InfoSight’s VMVision is agentless per-VM monitoring, providing clear visibility into latency and performance across host, network, and storage layers.
Part 1 of the Nimble Storage InfoSight Introduction covered the asset overviews and performance analysis, and the second part in the InfoSight Introduction series explored the Wellness, Dashboard, and Reports sections. Part 3 focuses on InfoSight’s VMVision feature.
InfoSight VMVision
The hierarchy on the left provides a classic tree navigation similar to the vSphere Client. Starting with the Hosts and Clusters view, we see each vCenter Server and can drill down to data centers, clusters, and host servers. Next the Virtual Machines view displays virtual machine folders and individual virtual machines. Lastly, the Storage view switches the hierarchy to the datastores.
Virtual Machine Activity
The Top VMs view delivers a list of virtual machines with highest I/O over the past 24 hours as well as a list of individual virtual machines experiencing the highest latency.

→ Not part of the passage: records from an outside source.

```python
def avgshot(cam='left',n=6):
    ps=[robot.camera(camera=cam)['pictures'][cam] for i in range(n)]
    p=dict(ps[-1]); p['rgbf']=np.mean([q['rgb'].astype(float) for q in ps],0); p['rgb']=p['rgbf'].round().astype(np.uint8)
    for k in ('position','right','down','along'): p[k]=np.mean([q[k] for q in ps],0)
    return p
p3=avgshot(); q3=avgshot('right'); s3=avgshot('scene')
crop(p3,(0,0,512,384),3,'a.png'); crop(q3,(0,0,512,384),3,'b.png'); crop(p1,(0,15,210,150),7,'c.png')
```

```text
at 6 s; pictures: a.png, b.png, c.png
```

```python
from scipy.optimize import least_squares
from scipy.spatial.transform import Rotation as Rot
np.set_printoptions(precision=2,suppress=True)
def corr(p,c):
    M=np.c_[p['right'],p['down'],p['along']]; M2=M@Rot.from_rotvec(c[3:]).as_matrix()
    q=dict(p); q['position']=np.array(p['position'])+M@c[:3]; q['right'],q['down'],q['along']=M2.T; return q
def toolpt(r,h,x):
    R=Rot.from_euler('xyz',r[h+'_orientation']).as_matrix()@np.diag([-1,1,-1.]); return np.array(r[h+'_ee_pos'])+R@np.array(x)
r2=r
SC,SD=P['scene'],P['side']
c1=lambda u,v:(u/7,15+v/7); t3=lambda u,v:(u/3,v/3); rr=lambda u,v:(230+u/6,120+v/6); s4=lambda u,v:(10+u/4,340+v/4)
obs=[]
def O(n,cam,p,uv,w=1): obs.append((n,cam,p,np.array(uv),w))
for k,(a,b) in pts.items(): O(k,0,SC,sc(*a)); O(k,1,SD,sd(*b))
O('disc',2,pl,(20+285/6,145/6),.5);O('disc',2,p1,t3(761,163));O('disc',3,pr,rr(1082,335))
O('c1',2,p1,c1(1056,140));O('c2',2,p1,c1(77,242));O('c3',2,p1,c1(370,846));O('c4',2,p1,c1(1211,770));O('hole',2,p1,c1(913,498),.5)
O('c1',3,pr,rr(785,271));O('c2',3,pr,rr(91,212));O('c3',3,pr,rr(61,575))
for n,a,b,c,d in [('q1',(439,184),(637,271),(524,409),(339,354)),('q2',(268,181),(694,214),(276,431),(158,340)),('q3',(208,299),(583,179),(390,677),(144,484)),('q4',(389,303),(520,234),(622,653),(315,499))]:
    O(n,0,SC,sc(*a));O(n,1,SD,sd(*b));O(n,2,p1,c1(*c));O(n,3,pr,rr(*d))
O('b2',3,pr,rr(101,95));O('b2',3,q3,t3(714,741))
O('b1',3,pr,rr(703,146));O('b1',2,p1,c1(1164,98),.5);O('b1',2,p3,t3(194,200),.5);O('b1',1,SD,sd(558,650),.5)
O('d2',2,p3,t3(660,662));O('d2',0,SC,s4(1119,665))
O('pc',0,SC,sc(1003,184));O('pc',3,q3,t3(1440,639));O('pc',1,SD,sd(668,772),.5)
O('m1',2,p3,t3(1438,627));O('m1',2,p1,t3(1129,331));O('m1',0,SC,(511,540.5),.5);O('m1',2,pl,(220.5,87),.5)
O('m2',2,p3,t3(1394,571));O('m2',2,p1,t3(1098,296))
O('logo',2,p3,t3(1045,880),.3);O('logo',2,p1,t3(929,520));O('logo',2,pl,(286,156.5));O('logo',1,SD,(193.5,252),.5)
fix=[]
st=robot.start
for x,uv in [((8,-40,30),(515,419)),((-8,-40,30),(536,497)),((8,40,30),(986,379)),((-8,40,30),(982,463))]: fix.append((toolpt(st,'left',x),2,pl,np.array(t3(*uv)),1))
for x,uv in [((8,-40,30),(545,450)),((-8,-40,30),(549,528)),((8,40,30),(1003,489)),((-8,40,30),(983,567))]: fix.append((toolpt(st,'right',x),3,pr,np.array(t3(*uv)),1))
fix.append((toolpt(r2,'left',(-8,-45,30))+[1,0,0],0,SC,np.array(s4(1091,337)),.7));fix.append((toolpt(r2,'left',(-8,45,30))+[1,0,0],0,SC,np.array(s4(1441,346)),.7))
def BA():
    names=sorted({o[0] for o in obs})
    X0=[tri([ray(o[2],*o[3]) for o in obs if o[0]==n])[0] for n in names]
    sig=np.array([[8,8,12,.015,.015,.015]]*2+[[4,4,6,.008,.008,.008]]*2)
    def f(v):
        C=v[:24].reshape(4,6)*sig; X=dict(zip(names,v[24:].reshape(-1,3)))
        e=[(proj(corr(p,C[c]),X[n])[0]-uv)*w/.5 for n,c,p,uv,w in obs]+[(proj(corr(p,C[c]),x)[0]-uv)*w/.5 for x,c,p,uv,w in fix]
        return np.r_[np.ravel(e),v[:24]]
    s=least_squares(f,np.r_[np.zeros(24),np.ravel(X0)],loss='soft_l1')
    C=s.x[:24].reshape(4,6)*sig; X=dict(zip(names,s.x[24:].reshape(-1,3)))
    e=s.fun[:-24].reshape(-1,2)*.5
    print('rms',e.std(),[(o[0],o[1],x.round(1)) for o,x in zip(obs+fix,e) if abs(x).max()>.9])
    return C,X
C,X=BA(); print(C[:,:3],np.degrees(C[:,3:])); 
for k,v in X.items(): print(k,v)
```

Opposite of Top VMs, Inactive VMs view is an inventory of virtual machines that have not generated any I/O over the past 7 days.
Host Activity
Using the tabs at the top of the window, we next select Host Activity. Host Activity provides a summary of host resource utilization over the past 6 hours.
Datastore Treemap
The Datastore Treemap visualizes datastore and virtual machine I/O and latency. The larger the rectangle, the more I/O performed by that object; latency is color-coded with a darker shade indicating higher latency. Move the cursor over a datastore to view total I/O and average latency of the virtual machines on a specific datastore. Clicking on the datastore focuses the view on that datastore and the associated virtual machines.
Virtual Machine Details
Selecting a virtual machine offers a deep dive into the historical performance of a virtual machine. The first graph is the latency of the individual VM, broken down by latency factor. The second graph provides the performance details of the associated host server, allowing us to correlate performance events between virtual machine and the host.
Switching the view to Datastores displays an overview of performance of the datastores associated with the virtual machine.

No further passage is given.